For reasons I can't fathom, there is eduroam at Arlanda airport in Stockholm, allowing me to write this blogpost as I wait for my flight. Yet further evidence that Sweden is awesome. There is also a bag full of dried moose sausage and pickled herring next to me. But there are more memories in my head than there are souvenirs in this bag.

The third, shorter day of the conference was kicked off by Maria Nikolajeva, representing, in the absence of our beloved Ghada Al-Yagout (who's just started her new lecturing job!), their collaborative work on the new theoretical vocabulary of picturebook apps.

I have to mention the fact that Prof N then went on to download an extremely noisy app on her iPad, which produced joyous rattles and claps in the middle of another presenter's talk
We need a new theoretical vocabulary for apps because, Maria argued, picturebook theory 'urgently needs to stay in touch with the digital development of picturebooks'. Their research will hopefully be published soon - it is red-hot, and 'urgent' indeed. As long as we don't agree as to what to call the child-reader-of-apps (user? Kristin Hallberg doesn't like that. Reader? it's not just that. Player? not quite!) and other app-specific features, we won't be able to progress towards a more all-encompassing theorisation - from good to bad and ugly, from the useless Goodnight Moon app to the sensitive creativity of The Heart and the Bottle.


Moon Sorbet, by Baek Heena
Elina Druker then walked onstage and said, 'Oh dear - I was almost about to thank you all for having me!'.

But despite being the conference organiser, her own selection of her own abstract was justified - she took us through the depths of 'shoebox photography books', including a particularly outstanding Korean picturebook where the Moon, melted by a heat wave, is gathered into a bucket by a grandma, who then freezes it into a sorbet which she feeds to all the neighbours...

But apart from that, children's picturebooks are simplistic, straightforward, unimaginative and formulaic, right?

'Fusion novels' and mix-and-match books rounded off the conference, and a bunch of very tired us left Stockholm University to go home - some via the Museum of Modern Art for lunch.

But not before we'd discussed future plans for our research network.
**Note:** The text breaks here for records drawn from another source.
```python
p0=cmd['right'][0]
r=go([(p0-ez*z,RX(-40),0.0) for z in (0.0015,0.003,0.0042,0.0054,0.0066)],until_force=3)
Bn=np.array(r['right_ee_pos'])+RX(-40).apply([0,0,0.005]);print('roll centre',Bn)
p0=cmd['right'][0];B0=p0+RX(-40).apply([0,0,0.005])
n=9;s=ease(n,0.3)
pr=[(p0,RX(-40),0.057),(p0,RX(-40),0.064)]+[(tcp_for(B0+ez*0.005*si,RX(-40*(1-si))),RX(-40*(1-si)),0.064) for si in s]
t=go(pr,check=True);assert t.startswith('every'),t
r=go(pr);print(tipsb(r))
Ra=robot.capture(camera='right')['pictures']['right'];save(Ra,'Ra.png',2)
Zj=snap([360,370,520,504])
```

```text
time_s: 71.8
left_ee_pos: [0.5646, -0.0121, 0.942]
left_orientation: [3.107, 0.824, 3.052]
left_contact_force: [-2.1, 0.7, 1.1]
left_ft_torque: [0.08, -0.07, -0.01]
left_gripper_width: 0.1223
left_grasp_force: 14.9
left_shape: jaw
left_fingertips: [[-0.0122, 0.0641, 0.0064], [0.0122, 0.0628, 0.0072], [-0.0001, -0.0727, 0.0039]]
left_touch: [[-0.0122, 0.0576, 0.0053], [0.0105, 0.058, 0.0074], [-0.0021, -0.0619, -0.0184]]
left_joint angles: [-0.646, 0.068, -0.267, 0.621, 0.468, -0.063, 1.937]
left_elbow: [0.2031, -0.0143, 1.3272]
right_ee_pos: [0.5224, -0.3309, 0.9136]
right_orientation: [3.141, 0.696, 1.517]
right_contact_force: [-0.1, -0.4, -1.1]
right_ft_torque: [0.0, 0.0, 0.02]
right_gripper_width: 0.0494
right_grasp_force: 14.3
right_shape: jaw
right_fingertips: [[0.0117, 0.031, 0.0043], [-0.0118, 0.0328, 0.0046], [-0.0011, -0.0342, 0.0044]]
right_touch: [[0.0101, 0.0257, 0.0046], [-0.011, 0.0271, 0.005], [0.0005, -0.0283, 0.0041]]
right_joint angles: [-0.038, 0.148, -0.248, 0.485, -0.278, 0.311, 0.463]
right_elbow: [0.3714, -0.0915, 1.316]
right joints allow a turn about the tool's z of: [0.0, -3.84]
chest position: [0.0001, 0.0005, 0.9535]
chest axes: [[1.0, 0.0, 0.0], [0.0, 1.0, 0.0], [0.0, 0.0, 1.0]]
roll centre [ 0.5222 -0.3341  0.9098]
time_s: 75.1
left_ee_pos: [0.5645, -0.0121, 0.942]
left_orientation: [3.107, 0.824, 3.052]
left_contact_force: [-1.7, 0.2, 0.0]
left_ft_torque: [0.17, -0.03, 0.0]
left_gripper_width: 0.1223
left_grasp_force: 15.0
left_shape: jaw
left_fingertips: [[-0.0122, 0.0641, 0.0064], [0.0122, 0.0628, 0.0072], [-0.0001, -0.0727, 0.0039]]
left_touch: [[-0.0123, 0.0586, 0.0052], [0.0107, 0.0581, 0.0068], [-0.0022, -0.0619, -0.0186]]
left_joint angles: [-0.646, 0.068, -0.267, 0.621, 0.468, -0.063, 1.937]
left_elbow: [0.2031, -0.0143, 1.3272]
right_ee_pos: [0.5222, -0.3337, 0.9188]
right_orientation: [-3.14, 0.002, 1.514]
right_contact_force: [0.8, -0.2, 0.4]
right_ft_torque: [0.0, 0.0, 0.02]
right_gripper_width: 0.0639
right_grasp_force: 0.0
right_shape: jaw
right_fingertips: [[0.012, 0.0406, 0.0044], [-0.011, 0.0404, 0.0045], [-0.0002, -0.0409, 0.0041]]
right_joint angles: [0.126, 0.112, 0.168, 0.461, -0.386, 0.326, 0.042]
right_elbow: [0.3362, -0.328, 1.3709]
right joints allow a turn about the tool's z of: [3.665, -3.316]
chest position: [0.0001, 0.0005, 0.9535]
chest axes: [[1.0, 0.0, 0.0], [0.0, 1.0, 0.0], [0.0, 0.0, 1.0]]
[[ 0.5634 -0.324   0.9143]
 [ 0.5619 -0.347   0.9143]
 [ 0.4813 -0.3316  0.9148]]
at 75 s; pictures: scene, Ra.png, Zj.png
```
A book? Several books? A Facebook group? And what name should we give our little clan? And where and when will the next gathering be? The PhD workshoppers gave their opinion on their experience; others suggested that the papers should, next time, be circulated in advance and be assigned a discussant. Some merrily disagreed.

Eve and I (Clementine) left by the 4.50 bus to Arlanda - exhausted and happy. Conference after conference, we have confirmation that the children's literature world is a small, affectionate, friendly, yes - even familial - community; but above all an incredibly dynamic, curious, omnivorous one.

People are working on wildly different topics, because the field is a playground of undiscovered treasures. It's a mess in places and much more finely mapped in others. Some digs attract more researchers than others - I think we can all agree that it's all about geography and technology at the moment. But everyone is still feeling free to critique, offer and receive advice, and talk to people in completely different areas - something no Canonical Literature scholar would ever dream of.

Other photos will come, I'm sure. Meanwhile, back to work...

Well, sleep first. And it wouldn't do us bad to lose a bit of that typical conference weight.